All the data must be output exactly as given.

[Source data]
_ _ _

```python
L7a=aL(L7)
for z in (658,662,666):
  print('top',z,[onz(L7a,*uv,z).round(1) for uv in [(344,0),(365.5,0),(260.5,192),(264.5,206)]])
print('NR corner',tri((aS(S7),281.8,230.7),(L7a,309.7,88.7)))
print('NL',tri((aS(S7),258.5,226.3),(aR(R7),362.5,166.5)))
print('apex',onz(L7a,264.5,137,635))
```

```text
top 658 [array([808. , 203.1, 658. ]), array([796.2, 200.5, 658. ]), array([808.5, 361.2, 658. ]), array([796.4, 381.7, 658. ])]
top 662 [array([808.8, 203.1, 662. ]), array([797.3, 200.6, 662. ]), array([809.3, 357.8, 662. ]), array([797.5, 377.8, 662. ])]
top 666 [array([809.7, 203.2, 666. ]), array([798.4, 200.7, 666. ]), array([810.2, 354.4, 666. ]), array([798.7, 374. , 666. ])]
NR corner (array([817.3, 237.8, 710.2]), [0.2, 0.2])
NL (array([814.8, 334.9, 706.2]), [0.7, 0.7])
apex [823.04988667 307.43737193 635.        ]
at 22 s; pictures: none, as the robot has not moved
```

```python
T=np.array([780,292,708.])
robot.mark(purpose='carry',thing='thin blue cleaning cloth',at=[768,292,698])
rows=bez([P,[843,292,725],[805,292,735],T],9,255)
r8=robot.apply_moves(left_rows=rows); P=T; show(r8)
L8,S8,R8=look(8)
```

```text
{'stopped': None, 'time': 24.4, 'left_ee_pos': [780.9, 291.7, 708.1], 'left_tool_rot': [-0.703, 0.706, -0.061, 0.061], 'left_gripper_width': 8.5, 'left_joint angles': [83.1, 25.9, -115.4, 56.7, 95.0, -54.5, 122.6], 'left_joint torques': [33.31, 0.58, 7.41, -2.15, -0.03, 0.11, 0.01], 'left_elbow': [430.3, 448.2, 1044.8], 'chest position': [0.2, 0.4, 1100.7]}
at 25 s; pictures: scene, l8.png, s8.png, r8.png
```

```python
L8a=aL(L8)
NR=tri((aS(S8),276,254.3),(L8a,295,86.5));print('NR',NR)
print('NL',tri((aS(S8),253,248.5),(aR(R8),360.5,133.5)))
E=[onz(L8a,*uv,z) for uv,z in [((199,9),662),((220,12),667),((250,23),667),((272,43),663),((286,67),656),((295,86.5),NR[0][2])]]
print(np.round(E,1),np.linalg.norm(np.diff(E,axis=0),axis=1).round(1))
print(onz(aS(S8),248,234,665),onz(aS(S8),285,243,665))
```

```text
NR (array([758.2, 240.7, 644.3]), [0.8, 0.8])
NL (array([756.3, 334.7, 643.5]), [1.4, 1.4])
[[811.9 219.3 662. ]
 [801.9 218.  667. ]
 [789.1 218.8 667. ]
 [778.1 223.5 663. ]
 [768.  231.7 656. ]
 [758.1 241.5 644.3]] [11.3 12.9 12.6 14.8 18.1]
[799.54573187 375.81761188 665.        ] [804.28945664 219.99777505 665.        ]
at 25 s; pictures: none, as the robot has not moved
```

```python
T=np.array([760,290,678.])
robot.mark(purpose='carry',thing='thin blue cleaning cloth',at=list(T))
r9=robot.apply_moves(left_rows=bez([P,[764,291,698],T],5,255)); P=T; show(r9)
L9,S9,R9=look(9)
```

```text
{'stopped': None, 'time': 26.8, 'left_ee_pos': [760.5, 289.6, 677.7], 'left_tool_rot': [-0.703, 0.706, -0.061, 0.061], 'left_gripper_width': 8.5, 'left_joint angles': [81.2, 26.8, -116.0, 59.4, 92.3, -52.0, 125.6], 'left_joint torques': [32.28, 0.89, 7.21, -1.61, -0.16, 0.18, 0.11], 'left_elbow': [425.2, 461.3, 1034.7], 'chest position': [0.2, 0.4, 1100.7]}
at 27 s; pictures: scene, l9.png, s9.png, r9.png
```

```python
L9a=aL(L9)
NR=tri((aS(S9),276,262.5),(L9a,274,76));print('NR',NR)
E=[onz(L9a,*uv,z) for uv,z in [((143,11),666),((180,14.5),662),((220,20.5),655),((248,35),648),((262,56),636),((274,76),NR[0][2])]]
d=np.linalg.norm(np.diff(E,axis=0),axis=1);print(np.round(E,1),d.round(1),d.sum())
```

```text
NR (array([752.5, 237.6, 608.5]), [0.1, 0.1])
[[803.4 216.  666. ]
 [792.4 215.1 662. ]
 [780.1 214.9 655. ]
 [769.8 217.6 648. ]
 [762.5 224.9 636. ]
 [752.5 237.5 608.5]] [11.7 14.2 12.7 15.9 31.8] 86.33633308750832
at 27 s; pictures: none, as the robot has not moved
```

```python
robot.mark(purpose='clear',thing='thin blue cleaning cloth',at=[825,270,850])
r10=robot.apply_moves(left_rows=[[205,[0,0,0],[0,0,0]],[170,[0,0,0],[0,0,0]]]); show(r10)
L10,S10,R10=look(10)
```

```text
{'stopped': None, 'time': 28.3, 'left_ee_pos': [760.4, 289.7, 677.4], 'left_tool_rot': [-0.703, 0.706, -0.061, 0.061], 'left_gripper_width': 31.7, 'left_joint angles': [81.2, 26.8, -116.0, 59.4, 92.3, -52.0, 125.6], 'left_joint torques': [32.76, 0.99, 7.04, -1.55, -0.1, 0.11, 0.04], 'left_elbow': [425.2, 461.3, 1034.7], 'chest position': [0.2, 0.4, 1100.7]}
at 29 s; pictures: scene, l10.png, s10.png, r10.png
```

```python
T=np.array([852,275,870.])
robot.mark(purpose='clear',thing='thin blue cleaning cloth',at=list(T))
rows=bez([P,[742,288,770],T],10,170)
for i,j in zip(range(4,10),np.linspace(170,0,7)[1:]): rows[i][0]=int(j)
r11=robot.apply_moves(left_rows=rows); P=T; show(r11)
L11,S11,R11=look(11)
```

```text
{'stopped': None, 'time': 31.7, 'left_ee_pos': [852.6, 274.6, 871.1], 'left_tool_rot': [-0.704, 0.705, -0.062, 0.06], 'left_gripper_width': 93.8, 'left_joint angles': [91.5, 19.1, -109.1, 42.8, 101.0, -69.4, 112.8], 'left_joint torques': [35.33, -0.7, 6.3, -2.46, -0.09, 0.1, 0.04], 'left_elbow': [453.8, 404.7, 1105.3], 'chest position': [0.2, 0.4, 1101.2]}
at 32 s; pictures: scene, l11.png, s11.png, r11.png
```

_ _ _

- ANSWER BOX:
```python
L7a=aL(L7)
for z in (658,662,666):
  print('top',z,[onz(L7a,*uv,z).round(1) for uv in [(344,0),(365.5,0),(260.5,192),(264.5,206)]])
print('NR corner',tri((aS(S7),281.8,230.7),(L7a,309.7,88.7)))
print('NL',tri((aS(S7),258.5,226.3),(aR(R7),362.5,166.5)))
print('apex',onz(L7a,264.5,137,635))
```

```text
top 658 [array([808. , 203.1, 658. ]), array([796.2, 200.5, 658. ]), array([808.5, 361.2, 658. ]), array([796.4, 381.7, 658. ])]
top 662 [array([808.8, 203.1, 662. ]), array([797.3, 200.6, 662. ]), array([809.3, 357.8, 662. ]), array([797.5, 377.8, 662. ])]
top 666 [array([809.7, 203.2, 666. ]), array([798.4, 200.7, 666. ]), array([810.2, 354.4, 666. ]), array([798.7, 374. , 666. ])]
NR corner (array([817.3, 237.8, 710.2]), [0.2, 0.2])
NL (array([814.8, 334.9, 706.2]), [0.7, 0.7])
apex [823.04988667 307.43737193 635.        ]
at 22 s; pictures: none, as the robot has not moved
```

```python
T=np.array([780,292,708.])
robot.mark(purpose='carry',thing='thin blue cleaning cloth',at=[768,292,698])
rows=bez([P,[843,292,725],[805,292,735],T],9,255)
r8=robot.apply_moves(left_rows=rows); P=T; show(r8)
L8,S8,R8=look(8)
```

```text
{'stopped': None, 'time': 24.4, 'left_ee_pos': [780.9, 291.7, 708.1], 'left_tool_rot': [-0.703, 0.706, -0.061, 0.061], 'left_gripper_width': 8.5, 'left_joint angles': [83.1, 25.9, -115.4, 56.7, 95.0, -54.5, 122.6], 'left_joint torques': [33.31, 0.58, 7.41, -2.15, -0.03, 0.11, 0.01], 'left_elbow': [430.3, 448.2, 1044.8], 'chest position': [0.2, 0.4, 1100.7]}
at 25 s; pictures: scene, l8.png, s8.png, r8.png
```

```python
L8a=aL(L8)
NR=tri((aS(S8),276,254.3),(L8a,295,86.5));print('NR',NR)
print('NL',tri((aS(S8),253,248.5),(aR(R8),360.5,133.5)))
E=[onz(L8a,*uv,z) for uv,z in [((199,9),662),((220,12),667),((250,23),667),((272,43),663),((286,67),656),((295,86.5),NR[0][2])]]
print(np.round(E,1),np.linalg.norm(np.diff(E,axis=0),axis=1).round(1))
print(onz(aS(S8),248,234,665),onz(aS(S8),285,243,665))
```

```text
NR (array([758.2, 240.7, 644.3]), [0.8, 0.8])
NL (array([756.3, 334.7, 643.5]), [1.4, 1.4])
[[811.9 219.3 662. ]
 [801.9 218.  667. ]
 [789.1 218.8 667. ]
 [778.1 223.5 663. ]
 [768.  231.7 656. ]
 [758.1 241.5 644.3]] [11.3 12.9 12.6 14.8 18.1]
[799.54573187 375.81761188 665.        ] [804.28945664 219.99777505 665.        ]
at 25 s; pictures: none, as the robot has not moved
```

```python
T=np.array([760,290,678.])
robot.mark(purpose='carry',thing='thin blue cleaning cloth',at=list(T))
r9=robot.apply_moves(left_rows=bez([P,[764,291,698],T],5,255)); P=T; show(r9)
L9,S9,R9=look(9)
```

```text
{'stopped': None, 'time': 26.8, 'left_ee_pos': [760.5, 289.6, 677.7], 'left_tool_rot': [-0.703, 0.706, -0.061, 0.061], 'left_gripper_width': 8.5, 'left_joint angles': [81.2, 26.8, -116.0, 59.4, 92.3, -52.0, 125.6], 'left_joint torques': [32.28, 0.89, 7.21, -1.61, -0.16, 0.18, 0.11], 'left_elbow': [425.2, 461.3, 1034.7], 'chest position': [0.2, 0.4, 1100.7]}
at 27 s; pictures: scene, l9.png, s9.png, r9.png
```

```python
L9a=aL(L9)
NR=tri((aS(S9),276,262.5),(L9a,274,76));print('NR',NR)
E=[onz(L9a,*uv,z) for uv,z in [((143,11),666),((180,14.5),662),((220,20.5),655),((248,35),648),((262,56),636),((274,76),NR[0][2])]]
d=np.linalg.norm(np.diff(E,axis=0),axis=1);print(np.round(E,1),d.round(1),d.sum())
```

```text
NR (array([752.5, 237.6, 608.5]), [0.1, 0.1])
[[803.4 216.  666. ]
 [792.4 215.1 662. ]
 [780.1 214.9 655. ]
 [769.8 217.6 648. ]
 [762.5 224.9 636. ]
 [752.5 237.5 608.5]] [11.7 14.2 12.7 15.9 31.8] 86.33633308750832
at 27 s; pictures: none, as the robot has not moved
```

```python
robot.mark(purpose='clear',thing='thin blue cleaning cloth',at=[825,270,850])
r10=robot.apply_moves(left_rows=[[205,[0,0,0],[0,0,0]],[170,[0,0,0],[0,0,0]]]); show(r10)
L10,S10,R10=look(10)
```

```text
{'stopped': None, 'time': 28.3, 'left_ee_pos': [760.4, 289.7, 677.4], 'left_tool_rot': [-0.703, 0.706, -0.061, 0.061], 'left_gripper_width': 31.7, 'left_joint angles': [81.2, 26.8, -116.0, 59.4, 92.3, -52.0, 125.6], 'left_joint torques': [32.76, 0.99, 7.04, -1.55, -0.1, 0.11, 0.04], 'left_elbow': [425.2, 461.3, 1034.7], 'chest position': [0.2, 0.4, 1100.7]}
at 29 s; pictures: scene, l10.png, s10.png, r10.png
```

```python
T=np.array([852,275,870.])
robot.mark(purpose='clear',thing='thin blue cleaning cloth',at=list(T))
rows=bez([P,[742,288,770],T],10,170)
for i,j in zip(range(4,10),np.linspace(170,0,7)[1:]): rows[i][0]=int(j)
r11=robot.apply_moves(left_rows=rows); P=T; show(r11)
L11,S11,R11=look(11)
```

```text
{'stopped': None, 'time': 31.7, 'left_ee_pos': [852.6, 274.6, 871.1], 'left_tool_rot': [-0.704, 0.705, -0.062, 0.06], 'left_gripper_width': 93.8, 'left_joint angles': [91.5, 19.1, -109.1, 42.8, 101.0, -69.4, 112.8], 'left_joint torques': [35.33, -0.7, 6.3, -2.46, -0.09, 0.1, 0.04], 'left_elbow': [453.8, 404.7, 1105.3], 'chest position': [0.2, 0.4, 1101.2]}
at 32 s; pictures: scene, l11.png, s11.png, r11.png
```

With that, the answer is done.